E-mail: eale@yandex.ru Tel.: +7 (495) 939-32-92
1, Leninskie Gory, Moscow, 119991, Russian Federation
PhD in Arts, Associate Professor, Leading Researcher of the M. V. Lomonosov Moscow State University
Visual anthropology as a form of intercultural communication arose only in the second half of the 20th century. Before that this role was played by cinema, with a different degree of awareness, trying to increase emerging public consciousness by reflecting on the life of people who were on the periphery of “civilizing” processes. In Russia, where discussion about visual anthropology appeared only in the late 1980s, documentary cinema continues to play a dominant role, significantly influencing the formation of Russian visual anthropology. The goal of this article is to survey the interaction between the socio-cultural, ideological, information and technological processes that took place in the country until the end of the 1940s, when all of its resources were mobilized to participate in the Second World War.
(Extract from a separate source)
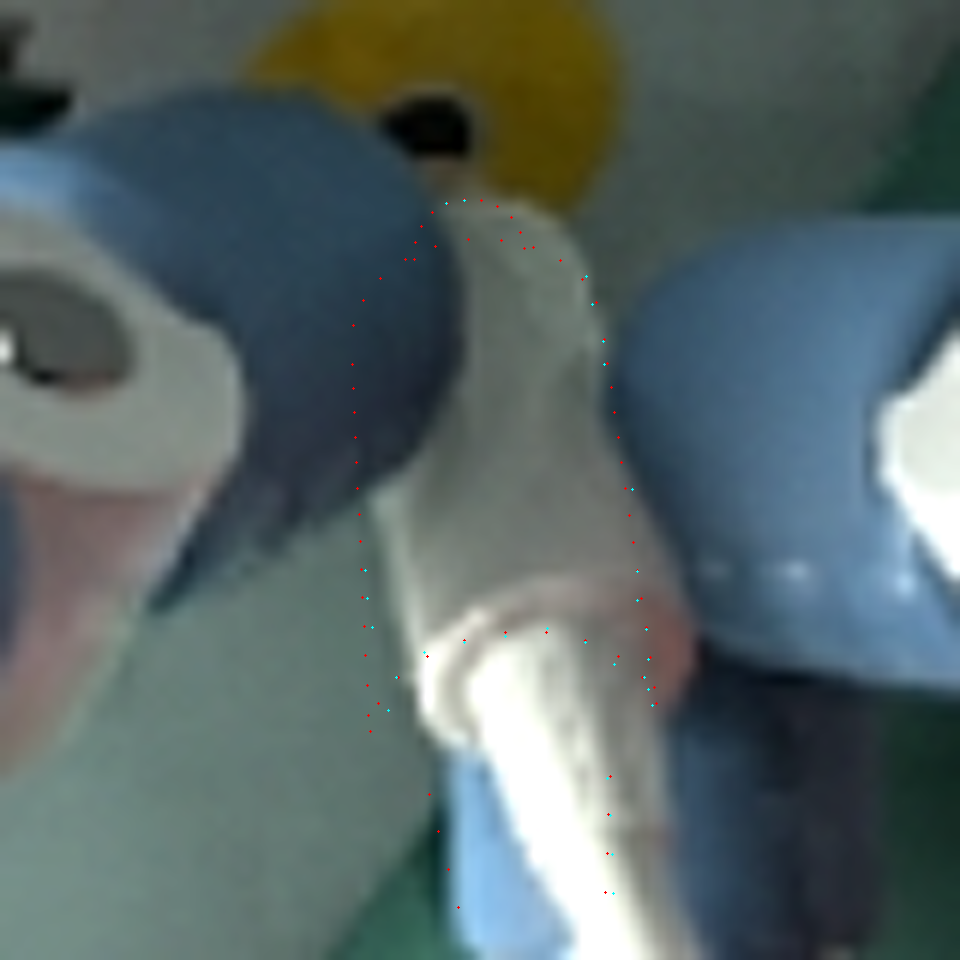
In the pre-revolutionary period, documentary cinema began to perform a cognitive function, which eventually became its main one. Its simple, short, filmed fragments now offer rare evidence of a past way of life. After the Revolution, the new state tasked cinema to help create a “new man”. This goal was taken up by Dziga Vertov, the ideologist of a special vision of reality seen through a film lens who became concerned with the impact of the documentary screen on the viewer. Vertov’s “film truth” became a symbol of exploring the real world using the language of cinema. In particular, his “The Sixth Part of the World” represented an unprecedented attempt to capture the life of different peoples over a vast expanse of the country and inspired other documentary filmmakers to undertake ethnographic photography.
The active growth of cinema in the initial pre-revolutionary period; its obvious achievements in the difficult 1920s; and the alarming trends of the Stalinist 1930s; all provided the background for the development of domestic documentary cinema as intercultural communication during the second half of the 20th century.